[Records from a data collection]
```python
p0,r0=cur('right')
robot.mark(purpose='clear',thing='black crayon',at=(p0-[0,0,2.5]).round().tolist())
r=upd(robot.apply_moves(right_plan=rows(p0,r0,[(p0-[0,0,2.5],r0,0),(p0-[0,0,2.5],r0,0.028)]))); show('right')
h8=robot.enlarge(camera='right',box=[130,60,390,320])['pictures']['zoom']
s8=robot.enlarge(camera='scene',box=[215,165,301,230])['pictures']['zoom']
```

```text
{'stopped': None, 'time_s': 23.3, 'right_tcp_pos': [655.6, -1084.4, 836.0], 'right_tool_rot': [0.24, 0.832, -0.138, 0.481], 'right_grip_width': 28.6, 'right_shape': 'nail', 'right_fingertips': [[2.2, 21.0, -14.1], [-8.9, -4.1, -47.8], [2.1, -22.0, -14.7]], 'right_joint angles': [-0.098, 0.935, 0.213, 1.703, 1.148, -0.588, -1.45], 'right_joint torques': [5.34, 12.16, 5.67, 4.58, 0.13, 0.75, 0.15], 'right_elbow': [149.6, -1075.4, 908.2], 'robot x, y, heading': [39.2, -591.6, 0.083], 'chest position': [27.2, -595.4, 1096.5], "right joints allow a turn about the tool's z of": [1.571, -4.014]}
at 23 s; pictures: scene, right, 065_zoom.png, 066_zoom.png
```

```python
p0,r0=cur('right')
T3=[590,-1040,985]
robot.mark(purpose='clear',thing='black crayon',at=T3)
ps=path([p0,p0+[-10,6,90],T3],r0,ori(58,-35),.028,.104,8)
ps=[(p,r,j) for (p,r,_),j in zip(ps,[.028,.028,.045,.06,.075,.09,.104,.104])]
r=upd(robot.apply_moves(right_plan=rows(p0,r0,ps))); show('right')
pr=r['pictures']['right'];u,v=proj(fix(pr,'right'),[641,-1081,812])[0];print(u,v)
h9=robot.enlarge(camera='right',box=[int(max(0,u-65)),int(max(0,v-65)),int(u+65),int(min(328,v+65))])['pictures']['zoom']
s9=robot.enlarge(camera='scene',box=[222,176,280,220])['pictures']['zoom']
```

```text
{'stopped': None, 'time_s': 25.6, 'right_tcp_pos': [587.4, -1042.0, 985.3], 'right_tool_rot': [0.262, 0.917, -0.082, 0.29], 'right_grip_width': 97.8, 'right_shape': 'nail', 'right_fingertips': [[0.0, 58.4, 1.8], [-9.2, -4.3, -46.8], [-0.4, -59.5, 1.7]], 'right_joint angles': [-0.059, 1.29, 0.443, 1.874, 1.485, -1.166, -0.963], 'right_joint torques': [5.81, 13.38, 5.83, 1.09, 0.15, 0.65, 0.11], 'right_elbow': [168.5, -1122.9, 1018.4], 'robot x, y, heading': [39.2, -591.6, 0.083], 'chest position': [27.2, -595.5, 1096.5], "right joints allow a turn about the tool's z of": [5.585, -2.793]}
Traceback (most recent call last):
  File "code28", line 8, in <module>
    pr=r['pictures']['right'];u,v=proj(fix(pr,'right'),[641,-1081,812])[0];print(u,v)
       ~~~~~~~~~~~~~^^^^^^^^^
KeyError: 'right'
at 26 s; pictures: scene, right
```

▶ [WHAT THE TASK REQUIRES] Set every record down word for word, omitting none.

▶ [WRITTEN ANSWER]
```python
p0,r0=cur('right')
robot.mark(purpose='clear',thing='black crayon',at=(p0-[0,0,2.5]).round().tolist())
r=upd(robot.apply_moves(right_plan=rows(p0,r0,[(p0-[0,0,2.5],r0,0),(p0-[0,0,2.5],r0,0.028)]))); show('right')
h8=robot.enlarge(camera='right',box=[130,60,390,320])['pictures']['zoom']
s8=robot.enlarge(camera='scene',box=[215,165,301,230])['pictures']['zoom']
```

```text
{'stopped': None, 'time_s': 23.3, 'right_tcp_pos': [655.6, -1084.4, 836.0], 'right_tool_rot': [0.24, 0.832, -0.138, 0.481], 'right_grip_width': 28.6, 'right_shape': 'nail', 'right_fingertips': [[2.2, 21.0, -14.1], [-8.9, -4.1, -47.8], [2.1, -22.0, -14.7]], 'right_joint angles': [-0.098, 0.935, 0.213, 1.703, 1.148, -0.588, -1.45], 'right_joint torques': [5.34, 12.16, 5.67, 4.58, 0.13, 0.75, 0.15], 'right_elbow': [149.6, -1075.4, 908.2], 'robot x, y, heading': [39.2, -591.6, 0.083], 'chest position': [27.2, -595.4, 1096.5], "right joints allow a turn about the tool's z of": [1.571, -4.014]}
at 23 s; pictures: scene, right, 065_zoom.png, 066_zoom.png
```

```python
p0,r0=cur('right')
T3=[590,-1040,985]
robot.mark(purpose='clear',thing='black crayon',at=T3)
ps=path([p0,p0+[-10,6,90],T3],r0,ori(58,-35),.028,.104,8)
ps=[(p,r,j) for (p,r,_),j in zip(ps,[.028,.028,.045,.06,.075,.09,.104,.104])]
r=upd(robot.apply_moves(right_plan=rows(p0,r0,ps))); show('right')
pr=r['pictures']['right'];u,v=proj(fix(pr,'right'),[641,-1081,812])[0];print(u,v)
h9=robot.enlarge(camera='right',box=[int(max(0,u-65)),int(max(0,v-65)),int(u+65),int(min(328,v+65))])['pictures']['zoom']
s9=robot.enlarge(camera='scene',box=[222,176,280,220])['pictures']['zoom']
```

```text
{'stopped': None, 'time_s': 25.6, 'right_tcp_pos': [587.4, -1042.0, 985.3], 'right_tool_rot': [0.262, 0.917, -0.082, 0.29], 'right_grip_width': 97.8, 'right_shape': 'nail', 'right_fingertips': [[0.0, 58.4, 1.8], [-9.2, -4.3, -46.8], [-0.4, -59.5, 1.7]], 'right_joint angles': [-0.059, 1.29, 0.443, 1.874, 1.485, -1.166, -0.963], 'right_joint torques': [5.81, 13.38, 5.83, 1.09, 0.15, 0.65, 0.11], 'right_elbow': [168.5, -1122.9, 1018.4], 'robot x, y, heading': [39.2, -591.6, 0.083], 'chest position': [27.2, -595.5, 1096.5], "right joints allow a turn about the tool's z of": [5.585, -2.793]}
Traceback (most recent call last):
  File "code28", line 8, in <module>
    pr=r['pictures']['right'];u,v=proj(fix(pr,'right'),[641,-1081,812])[0];print(u,v)
       ~~~~~~~~~~~~~^^^^^^^^^
KeyError: 'right'
at 26 s; pictures: scene, right
```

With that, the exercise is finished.